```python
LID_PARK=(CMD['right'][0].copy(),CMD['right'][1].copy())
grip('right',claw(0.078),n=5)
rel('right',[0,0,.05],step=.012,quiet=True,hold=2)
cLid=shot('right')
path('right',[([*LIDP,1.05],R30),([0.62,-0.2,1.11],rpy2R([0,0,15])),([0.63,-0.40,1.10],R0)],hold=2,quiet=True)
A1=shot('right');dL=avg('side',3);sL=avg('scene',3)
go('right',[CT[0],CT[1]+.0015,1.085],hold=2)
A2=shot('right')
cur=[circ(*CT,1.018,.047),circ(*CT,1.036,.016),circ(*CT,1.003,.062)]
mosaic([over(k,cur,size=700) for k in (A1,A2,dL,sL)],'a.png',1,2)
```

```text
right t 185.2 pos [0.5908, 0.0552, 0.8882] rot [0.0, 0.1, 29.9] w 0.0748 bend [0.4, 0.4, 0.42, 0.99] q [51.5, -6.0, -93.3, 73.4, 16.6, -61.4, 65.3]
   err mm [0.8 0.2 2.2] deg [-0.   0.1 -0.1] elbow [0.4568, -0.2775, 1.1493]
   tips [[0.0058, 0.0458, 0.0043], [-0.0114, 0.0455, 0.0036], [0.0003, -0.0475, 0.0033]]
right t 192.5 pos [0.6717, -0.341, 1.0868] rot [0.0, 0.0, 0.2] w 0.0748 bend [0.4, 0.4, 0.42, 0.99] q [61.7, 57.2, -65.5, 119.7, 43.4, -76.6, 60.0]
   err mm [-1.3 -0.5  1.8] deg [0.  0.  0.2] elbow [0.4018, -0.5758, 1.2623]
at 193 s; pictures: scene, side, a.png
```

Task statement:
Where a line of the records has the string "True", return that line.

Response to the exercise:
rel('right',[0,0,.05],step=.012,quiet=True,hold=2)
path('right',[([*LIDP,1.05],R30),([0.62,-0.2,1.11],rpy2R([0,0,15])),([0.63,-0.40,1.10],R0)],hold=2,quiet=True)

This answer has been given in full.